Cela n’a pas surpris beaucoup de monde, vu la volonté de Lamy de conclure le cycle de Doha. Et raisonnablement, on se pose la question de savoir si tout le cycle de Doha pourrait être conclu de la meilleure manière d’ici le mois d’Août 2009. L’échec de juillet est encore retentissant ; même si depuis, des vœux d’intentions ont été manifesté par ci par là. Force est de constater que les divergences sont beaucoup plus importantes que les convergences. Si certains pensent que le contexte est plus que favorable pour la conclusion de ce cycle de négociation, d’autres pensent tout le contraire et pour cause, les Etats-Unis sont entrain de mettre une nouvelle administration qui prendra le temps nécessaire pour s’imprégner des négociations et la crise actuelle n’a pas fini de livrer tous ses secrets, l’on ne sait pas à ce jour quant est ce qu’elle prendra fin.

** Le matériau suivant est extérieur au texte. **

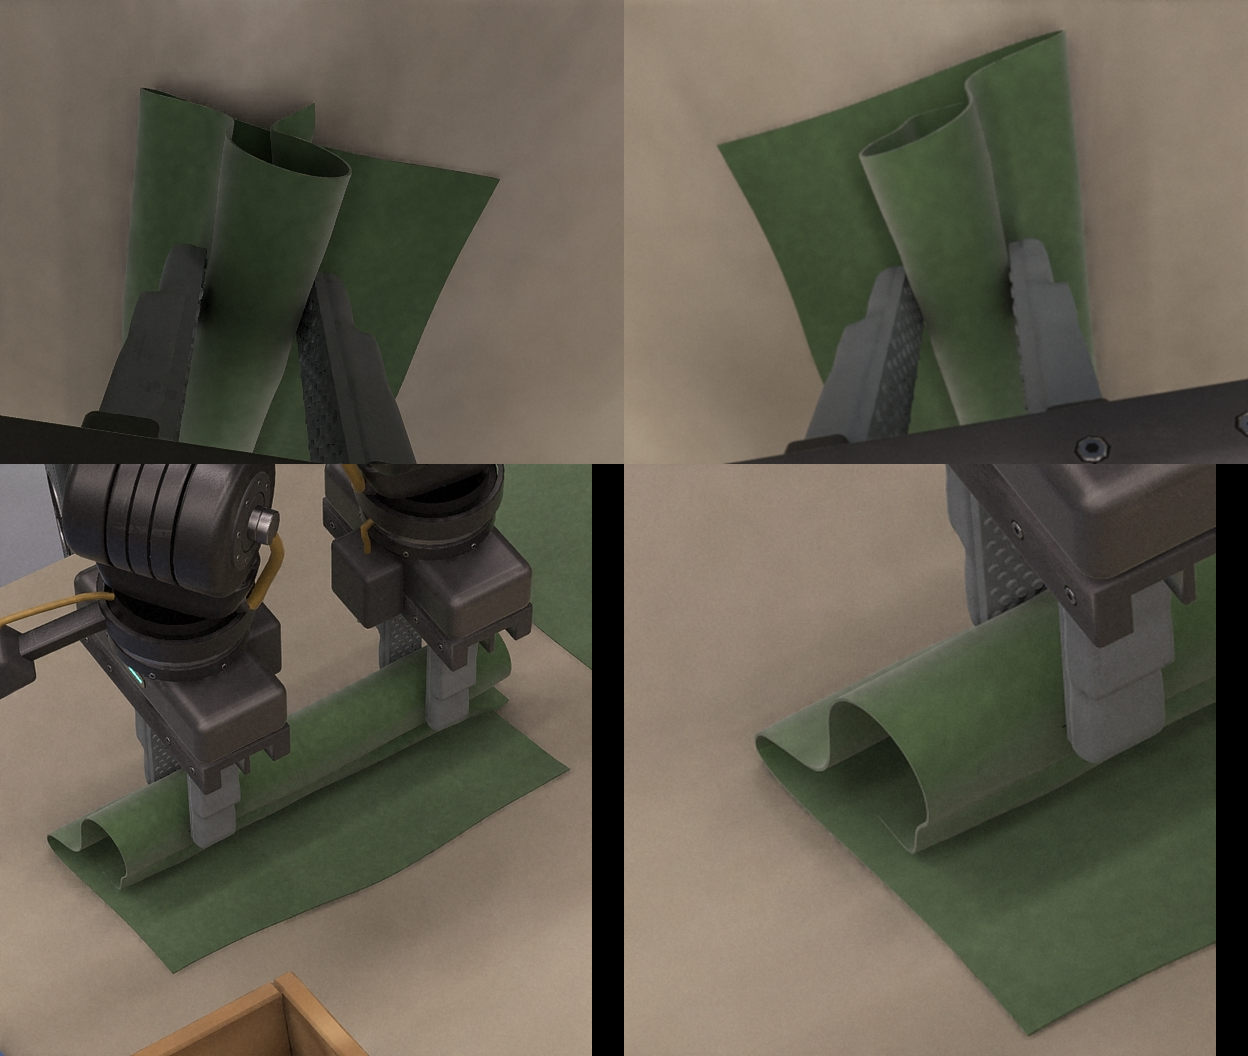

Partant de là, on comprend aisément cette demande de renouvellement de son mandat. Dans sa lettre de candidature, il fait savoir qu’en tant que partisan du multilatéralisme, son engagement de septembre 2005 à œuvrer pour l’ouverture des échanges, et la prise en compte des intérêts des pays en développement reste intact, sinon même encore plus fort aujourd’hui. Il a la conviction que la conclusion de Doha aiderait à atteindre ses objectifs.
Pascal Lamy tire un bilan positif de son mandat. Il soutient que sous son magistère, les négociations commerciales se sont rapprochées de la ligne d’arrivée, le programme d’aide au commerce a pris une place primordiale en tant que complément des échanges commerciaux, cinq nouveaux membres ont adhéré à l’organisation, la participation des membres les plus pauvres de l’organisation a accru, l’image de l’OMC auprès du public est améliorée, l’intégrité et la légitimité de l’ORD a été préservée, de nouveaux ponts avec les autres organisations notamment avec les institutions des Nations Unies ont été mis en place, les travaux de rénovation et de l’expansion des locaux de l’OMC ont été entamés. Pour tout, M. Lamy pense qu’il mérite de rester à la tête de l’organisation pour finaliser les chantiers déjà entamés et se lancer dans d’autres défis.
Ce plaidoyer pour sa candidature a convaincu bien des observateurs mais d’autres pensent que, Lamy, ce socialiste adepte du multilatéralisme ne fait qu’orienter le commerce mondial vers un multilatéralisme fou.